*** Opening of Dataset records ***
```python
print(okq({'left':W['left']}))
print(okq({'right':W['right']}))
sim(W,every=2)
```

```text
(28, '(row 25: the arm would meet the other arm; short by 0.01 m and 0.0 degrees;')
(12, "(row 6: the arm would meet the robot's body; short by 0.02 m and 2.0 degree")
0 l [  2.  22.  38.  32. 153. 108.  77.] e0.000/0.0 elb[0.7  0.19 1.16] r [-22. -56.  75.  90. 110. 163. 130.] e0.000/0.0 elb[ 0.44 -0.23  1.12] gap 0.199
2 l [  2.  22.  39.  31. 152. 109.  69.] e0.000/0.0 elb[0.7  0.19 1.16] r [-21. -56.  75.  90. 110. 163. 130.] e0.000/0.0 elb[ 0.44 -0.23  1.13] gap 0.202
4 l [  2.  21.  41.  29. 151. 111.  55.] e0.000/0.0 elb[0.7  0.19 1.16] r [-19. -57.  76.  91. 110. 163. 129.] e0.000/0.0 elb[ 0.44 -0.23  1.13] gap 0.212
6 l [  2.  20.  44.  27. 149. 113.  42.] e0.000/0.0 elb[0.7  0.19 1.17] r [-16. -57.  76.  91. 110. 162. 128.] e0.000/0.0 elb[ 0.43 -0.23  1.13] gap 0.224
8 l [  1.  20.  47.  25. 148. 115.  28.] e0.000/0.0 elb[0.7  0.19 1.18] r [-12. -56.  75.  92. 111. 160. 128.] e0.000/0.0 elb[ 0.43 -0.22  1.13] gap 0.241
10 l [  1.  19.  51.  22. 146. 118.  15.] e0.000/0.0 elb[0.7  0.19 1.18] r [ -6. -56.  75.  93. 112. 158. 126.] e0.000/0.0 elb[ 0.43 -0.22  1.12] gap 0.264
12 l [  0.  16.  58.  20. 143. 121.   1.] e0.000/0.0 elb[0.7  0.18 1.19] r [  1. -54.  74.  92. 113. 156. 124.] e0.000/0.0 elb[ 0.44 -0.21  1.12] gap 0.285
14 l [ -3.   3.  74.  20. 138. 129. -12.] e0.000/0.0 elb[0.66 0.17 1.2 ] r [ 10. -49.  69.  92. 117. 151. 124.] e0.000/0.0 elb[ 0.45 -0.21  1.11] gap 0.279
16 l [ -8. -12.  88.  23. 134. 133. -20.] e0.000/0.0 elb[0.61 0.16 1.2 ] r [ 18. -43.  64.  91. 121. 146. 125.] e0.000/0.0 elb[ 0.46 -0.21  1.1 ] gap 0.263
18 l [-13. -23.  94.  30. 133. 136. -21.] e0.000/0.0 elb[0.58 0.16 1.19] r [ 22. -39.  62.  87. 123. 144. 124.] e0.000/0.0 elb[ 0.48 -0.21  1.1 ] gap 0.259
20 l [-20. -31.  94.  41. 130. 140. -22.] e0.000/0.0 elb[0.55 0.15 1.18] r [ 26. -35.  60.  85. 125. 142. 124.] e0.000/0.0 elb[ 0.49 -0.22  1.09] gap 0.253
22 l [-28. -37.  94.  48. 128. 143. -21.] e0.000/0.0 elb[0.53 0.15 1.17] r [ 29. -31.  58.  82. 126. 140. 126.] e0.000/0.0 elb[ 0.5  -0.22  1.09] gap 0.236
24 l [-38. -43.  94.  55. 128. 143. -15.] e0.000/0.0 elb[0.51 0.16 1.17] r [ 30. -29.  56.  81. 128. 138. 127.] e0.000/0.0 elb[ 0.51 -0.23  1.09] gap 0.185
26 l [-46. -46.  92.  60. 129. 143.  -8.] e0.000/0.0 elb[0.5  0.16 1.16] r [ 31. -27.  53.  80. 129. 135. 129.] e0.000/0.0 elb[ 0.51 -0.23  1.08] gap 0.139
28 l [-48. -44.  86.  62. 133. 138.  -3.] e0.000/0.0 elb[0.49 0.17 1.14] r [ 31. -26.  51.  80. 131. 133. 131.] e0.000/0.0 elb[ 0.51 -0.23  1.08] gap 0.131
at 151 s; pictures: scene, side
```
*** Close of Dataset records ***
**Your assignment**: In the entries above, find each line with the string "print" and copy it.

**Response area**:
print(okq({'left':W['left']}))
print(okq({'right':W['right']}))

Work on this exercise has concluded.